ANALYSES

« La Colombie n’est jamais vraiment sortie de la spirale de la violence »

Presse
18 juin 2018
L’élection d’Ivan Duque signe-t-elle l’interruption du processus de paix ?

Officiellement non, car Ivan Duque a fait campagne en promettant des modifications à l’accord de paix de 2016 sans jamais en préciser les détails. Elu, il reste sur cette position et pour l’instant, les accords sont toujours en vigueur. Pour le nouveau pouvoir, les ex- guérilleros, notamment des FARC , sont des délinquants qui ont fauté et doivent aller en prison.

Mais il faut bien voir que, de leur côté, les FARC ont, tout au long des négociations de 2012 à 2016, fait un long chemin et accepté des concessions qui rendent aujourd’hui délicate toute remise en question de l’accord. Je ne vois pas comment ils pourraient accepter sans réagir. Rien à ce stade n’est clair sur l’ampleur et l’issue des modifications qui seront portées à l’accord. Pour l’instant, Ivan Duque a créé un rapport de forces. Mais les FARC ne sont qu’un élément parmi d’autres. Quant à la population, elle s’est montrée jusqu’à présent relativement indifférente à cette question. Lors du le taux d’abstention était de 62 %. Lors de cette élection, il était encore de 47 %.
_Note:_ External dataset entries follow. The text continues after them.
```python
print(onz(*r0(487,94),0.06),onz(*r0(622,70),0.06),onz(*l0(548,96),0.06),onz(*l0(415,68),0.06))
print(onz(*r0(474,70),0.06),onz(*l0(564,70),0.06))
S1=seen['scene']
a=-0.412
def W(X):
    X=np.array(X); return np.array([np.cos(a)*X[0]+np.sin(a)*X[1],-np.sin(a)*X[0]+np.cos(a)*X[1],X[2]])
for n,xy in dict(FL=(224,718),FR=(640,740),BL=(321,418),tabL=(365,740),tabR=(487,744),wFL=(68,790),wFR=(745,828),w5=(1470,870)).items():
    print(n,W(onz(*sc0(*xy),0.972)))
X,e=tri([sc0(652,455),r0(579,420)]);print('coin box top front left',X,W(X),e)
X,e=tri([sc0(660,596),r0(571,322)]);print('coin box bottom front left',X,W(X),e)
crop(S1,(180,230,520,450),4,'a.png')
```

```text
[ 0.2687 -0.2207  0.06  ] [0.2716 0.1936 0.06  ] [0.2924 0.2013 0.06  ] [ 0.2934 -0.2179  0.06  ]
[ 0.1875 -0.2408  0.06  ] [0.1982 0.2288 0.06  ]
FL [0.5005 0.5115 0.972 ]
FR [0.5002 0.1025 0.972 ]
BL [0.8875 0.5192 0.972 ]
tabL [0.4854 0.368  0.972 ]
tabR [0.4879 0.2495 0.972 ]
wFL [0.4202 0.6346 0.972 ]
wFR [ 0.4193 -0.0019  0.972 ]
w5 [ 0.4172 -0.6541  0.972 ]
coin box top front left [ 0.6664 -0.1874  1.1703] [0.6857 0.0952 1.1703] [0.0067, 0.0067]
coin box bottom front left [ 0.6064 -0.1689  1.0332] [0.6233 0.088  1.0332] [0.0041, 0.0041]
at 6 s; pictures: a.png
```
Les risques de reprise de la violence et du narcotrafic sont-ils réels ?

La Colombie n’est jamais vraiment sortie de la spirale de la violence. Certaines régions périphériques comme celle de Tumaco (département de Nariño, au sud ouest, NDLR) sont toujours affectées par les luttes de clans. Aujourd’hui, pas moins de douze groupes armés seraient en train de s’affronter pour récupérer le terrain laissé par les FARC. Les superficies ne sont pas précises, mais dans cette zone, elles porteraient sur plus de 20.000 hectares. La tension est palpable dans les villes aussi. Ainsi, à Medellin, la deuxième du pays, des signaux d’alerte se sont récemment allumés du fait d’une recrudescence des assassinats dans les quartiers défavorisés de la ville à flanc de colline.

Quel rôle les Etats-Unis peuvent-ils jouer à présent dans la paix en Colombie ?

Traditionnellement, la Colombie était l’allié des Etats-Unis en Amérique latine. Depuis l’arrivée de Donald Trump, le climat a changé car le président américain, du fait des quantités de drogue qui entrent sur le sol des Etats-Unis en provenance de Colombie, voit ce pays sous un angle négatif, voire hostile et non plus comme l’allié d’antan. Il a d’ailleurs annulé une visite qu’il devait effectuer dans la capitale. La relation est donc plus compliquée. Cela suscite une vraie inquiétude chez les Colombiens qui tentent de se rapprocher des pays occidentaux ou de l’Asie. L’une des dernières actions de Juan Manuel Santos a été d’intégrer la Colombie à l’OCDE et aussi de conclure une association avec l’Alliance Atlantique. Mais d’une manière générale, c’est l’incertitude aujourd’hui qui domine.